The superintendent of hanks is designated as the person by whom an action to enforce such liability may be brought and no action may be maintained by a creditor against a stockholder to enforce liability after the closing of a bank, unless it appears to the satisfaction of the court that the superintendent of banks has refused to bring an action. Smith v. Olson, 50 S. D. 81, 208 N. W. 585; Citizens' Bank of Parker v. Kasten, 54 S. D. 339, 223 N. W. 214; Bush v. Lien, 56 S. D. 270, 228 N. W. 372. Hence, the claim of the defendant, as stated above, is that the liability cannot be enforced against him in this action because it is not brought by the officer having authority to bring such action.

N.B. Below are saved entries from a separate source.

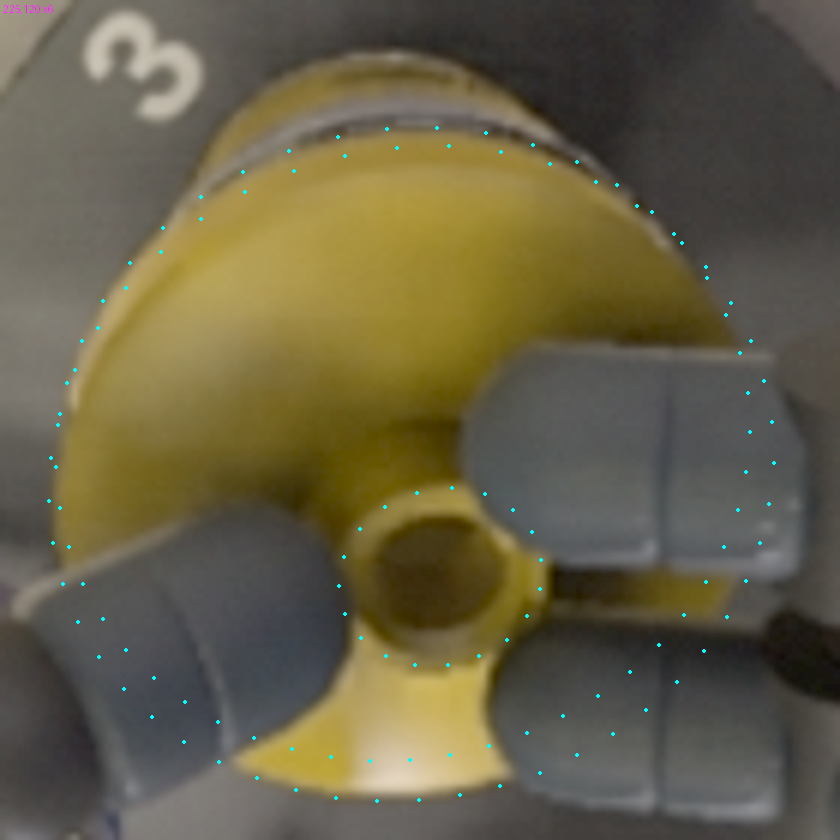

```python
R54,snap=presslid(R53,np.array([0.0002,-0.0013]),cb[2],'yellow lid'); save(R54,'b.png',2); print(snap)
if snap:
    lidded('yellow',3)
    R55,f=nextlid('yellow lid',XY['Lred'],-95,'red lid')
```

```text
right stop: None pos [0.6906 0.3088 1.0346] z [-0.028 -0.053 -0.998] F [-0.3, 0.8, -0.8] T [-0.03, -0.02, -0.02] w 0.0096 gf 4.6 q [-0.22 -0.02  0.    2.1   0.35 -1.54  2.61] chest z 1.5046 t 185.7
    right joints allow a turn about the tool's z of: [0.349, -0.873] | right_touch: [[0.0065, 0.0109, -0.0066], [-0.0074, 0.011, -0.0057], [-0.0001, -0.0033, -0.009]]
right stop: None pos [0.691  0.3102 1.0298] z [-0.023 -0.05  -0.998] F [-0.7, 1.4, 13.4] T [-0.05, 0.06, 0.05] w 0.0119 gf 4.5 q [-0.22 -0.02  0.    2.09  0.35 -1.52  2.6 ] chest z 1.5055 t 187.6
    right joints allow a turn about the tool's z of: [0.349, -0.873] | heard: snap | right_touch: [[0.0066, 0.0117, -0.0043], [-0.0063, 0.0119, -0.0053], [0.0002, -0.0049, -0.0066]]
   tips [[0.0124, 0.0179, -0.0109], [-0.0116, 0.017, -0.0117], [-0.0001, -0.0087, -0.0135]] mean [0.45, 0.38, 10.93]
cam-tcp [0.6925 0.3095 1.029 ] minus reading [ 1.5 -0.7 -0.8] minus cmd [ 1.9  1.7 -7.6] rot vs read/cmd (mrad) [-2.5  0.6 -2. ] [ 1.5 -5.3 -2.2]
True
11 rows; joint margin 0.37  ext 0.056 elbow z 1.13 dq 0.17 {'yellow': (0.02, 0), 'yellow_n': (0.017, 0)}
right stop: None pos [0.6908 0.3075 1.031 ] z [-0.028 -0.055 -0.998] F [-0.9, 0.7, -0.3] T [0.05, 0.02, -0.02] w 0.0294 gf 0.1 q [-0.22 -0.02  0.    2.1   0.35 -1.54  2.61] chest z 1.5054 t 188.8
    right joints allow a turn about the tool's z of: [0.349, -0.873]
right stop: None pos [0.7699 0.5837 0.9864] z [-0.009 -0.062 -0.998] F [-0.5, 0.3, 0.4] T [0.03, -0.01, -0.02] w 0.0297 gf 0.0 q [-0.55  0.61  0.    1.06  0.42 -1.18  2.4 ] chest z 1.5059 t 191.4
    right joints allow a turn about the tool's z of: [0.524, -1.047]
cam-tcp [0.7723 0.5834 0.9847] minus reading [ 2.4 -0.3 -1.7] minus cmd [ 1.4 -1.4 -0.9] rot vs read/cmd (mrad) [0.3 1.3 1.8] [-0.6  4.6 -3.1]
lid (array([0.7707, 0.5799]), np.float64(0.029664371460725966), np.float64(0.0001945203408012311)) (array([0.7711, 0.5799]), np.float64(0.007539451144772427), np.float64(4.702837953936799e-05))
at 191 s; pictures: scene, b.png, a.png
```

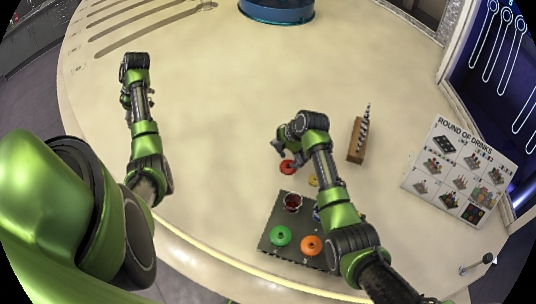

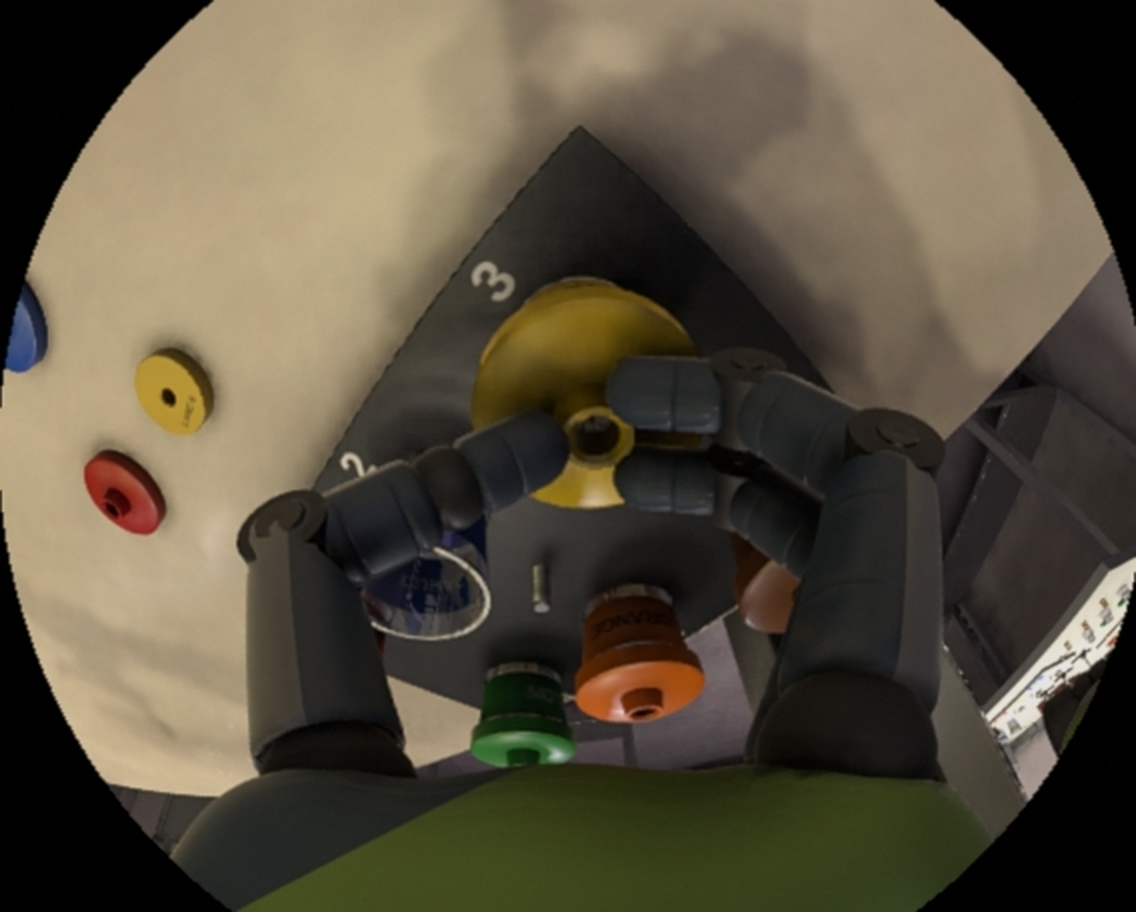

A stockholder in an insolvent .bank has no vested right to be proceeded against in a particular procedure or by a state officer. It is within the power of the legislature within certain limits to designate the persons by whom an action to enforce such liability may be brought. Union Nat. Bank of Omaha v. Halley, 19 S. D. 474, 104 N. W. 213; Smith v. Goldsmith, supra. A statute conferring such authority in a board of trustees liquidating the assets of a closed bank was sustained by this court in the recent case of Himrich v. Walter, 63 S. D. 630, 262 N. W. 232.

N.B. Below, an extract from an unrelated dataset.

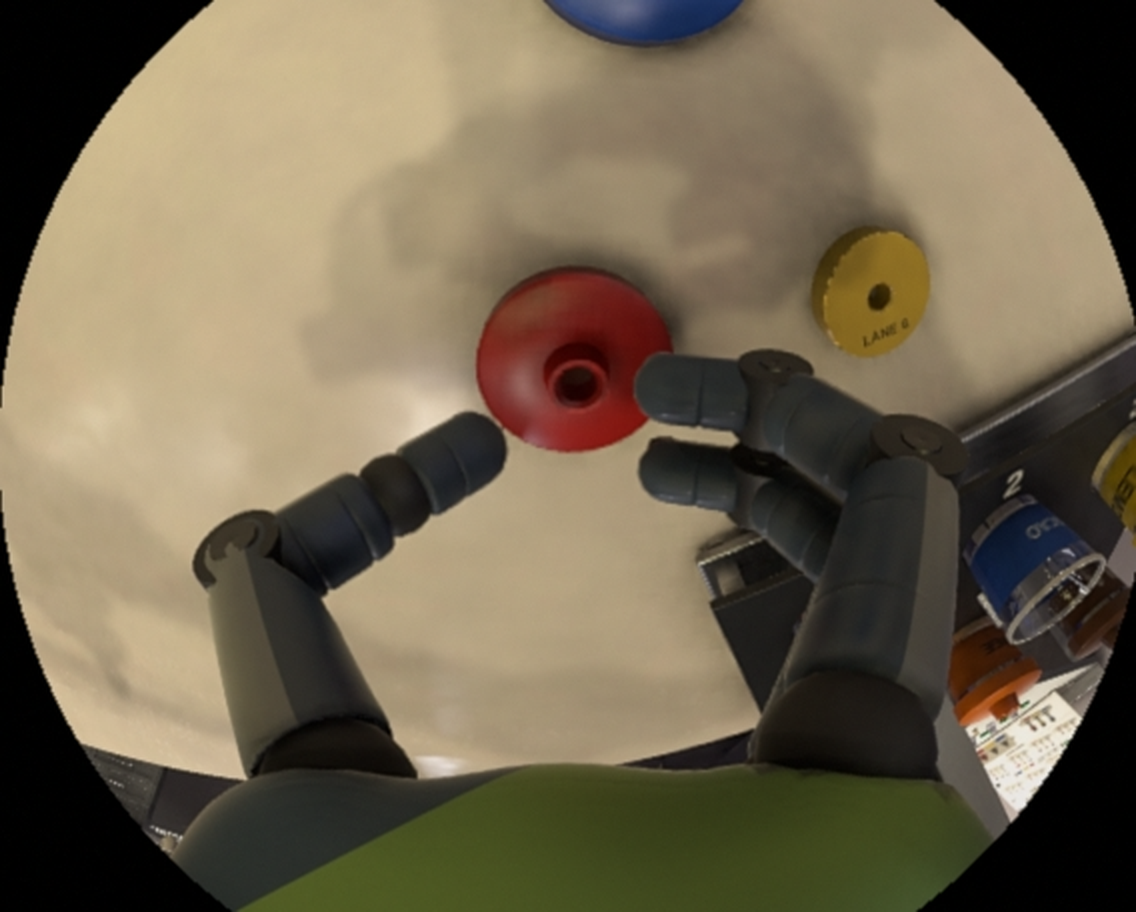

The superintendent of banks takes over an insolvent bank by legislative mandate and is empowered to liquidate and distribute its assets under the general supervision and control of the circuit court. SDC 6.0601 et seq.; Rundell v. Hirning, 49 S. D. 102, 206 N. W. 231; Hanson v. Sogn, 50 S. D. 44, 208 N. W. 228. The transfer of the assets of the bank under the reorganization agreement to the Arlington Holding Corporation was not a sale of such assets, but the effect of the transaction was to change the method of liquidation. Doty v. Love, supra. The substituted agency succeeded to the powers of the superintendent of banks in liquidating and distributing the assets of the bank. It cannot be soundly contended that such agency did not also succeed to the power to enforce the liability of former stockholders. Whether amounts collected from stockholders are to be considered a part of the assets of the insolvent bank or a separate fund for the benefit of creditors, we need not determine. The right of action having accrued to the Arlington Holding Corporation, we think that there is no merit to the contention that the trustees of such liquidating agent, a dissolved corporation, may not maintain this action.
The judgment appealed from is affirmed.
All the Judges concur.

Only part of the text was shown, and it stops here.